Thursday, July 08, 2010

Cure light torts?

Thoreau at Unqualified Offerings muses on "TV, Movies and D&D." Do characters in adventure films map onto the D&D classes? He can peg the fighter, thief, and mage (= hacker/techie), but wonders where the clerics are?
Here’s where we have to go past game mechanics to role-playing: The cleric has allegiance to a higher authority, and can appeal to this authority. Often our hero will have a compatriot who doesn’t break as many rules and remains tied in to high-ranking government officials. This compatriot can intercede with the higher powers, and obtain favors that not even a techie mage can obtain. The techie mage can get you an access card to get into the building under a fake name (good until you are discovered) but the intermediary can get your name on the good list so you are able to enter under your own name and requisition things.

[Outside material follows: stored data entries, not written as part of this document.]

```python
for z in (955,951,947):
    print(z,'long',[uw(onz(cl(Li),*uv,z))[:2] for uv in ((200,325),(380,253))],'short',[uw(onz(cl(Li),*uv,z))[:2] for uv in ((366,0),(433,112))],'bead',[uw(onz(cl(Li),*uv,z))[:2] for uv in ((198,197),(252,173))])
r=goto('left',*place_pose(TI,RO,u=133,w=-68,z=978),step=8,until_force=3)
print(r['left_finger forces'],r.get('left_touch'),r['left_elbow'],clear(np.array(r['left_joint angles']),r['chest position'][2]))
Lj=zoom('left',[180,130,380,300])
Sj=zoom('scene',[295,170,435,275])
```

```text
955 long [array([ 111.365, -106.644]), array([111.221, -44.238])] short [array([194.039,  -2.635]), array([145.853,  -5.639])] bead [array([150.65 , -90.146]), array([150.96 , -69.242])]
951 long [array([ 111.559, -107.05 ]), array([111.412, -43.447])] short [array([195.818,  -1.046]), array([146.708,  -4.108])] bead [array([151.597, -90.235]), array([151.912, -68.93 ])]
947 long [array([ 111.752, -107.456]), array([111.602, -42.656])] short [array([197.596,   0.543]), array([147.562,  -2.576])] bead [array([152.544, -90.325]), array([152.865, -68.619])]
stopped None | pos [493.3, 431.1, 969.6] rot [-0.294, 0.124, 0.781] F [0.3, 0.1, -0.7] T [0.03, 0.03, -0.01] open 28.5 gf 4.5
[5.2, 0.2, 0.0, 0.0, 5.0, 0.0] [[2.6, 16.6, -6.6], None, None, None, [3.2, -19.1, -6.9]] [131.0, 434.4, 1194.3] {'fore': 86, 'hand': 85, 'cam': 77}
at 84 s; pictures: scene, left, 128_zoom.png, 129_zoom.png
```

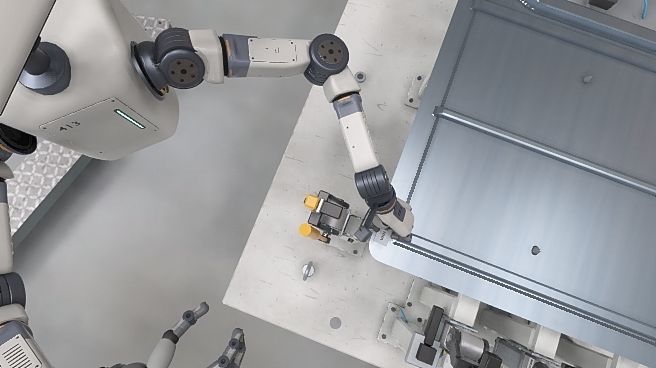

The techie mage can get you into databases, but the intermediary can call in the cavalry (or, in religious terms, summon avenging angels to fight beside you). If your wounds are worse than any field medic can treat, the intermediary can get you officially recognized as a good guy so you can go to the hospital in an ambulance rather than a squad car (i.e. cast “raise dead”). And, ultimately, the friend who’s still in good graces can give you the most divine gift of all: Official forgiveness for your sins.
As I note in his comment thread, the etymology of cleric points us to the modern-day counterpart, the intervening figure who intercedes with the higher powers and obtains their forgiveness -- or, in the case of an evil character, summons them against the forces of Light.

The lawyer, of course. I feel better about my job already. (Though I'm pretty sure I've never had a cleric PC in my life ... maybe a magic-user/cleric once, briefly?)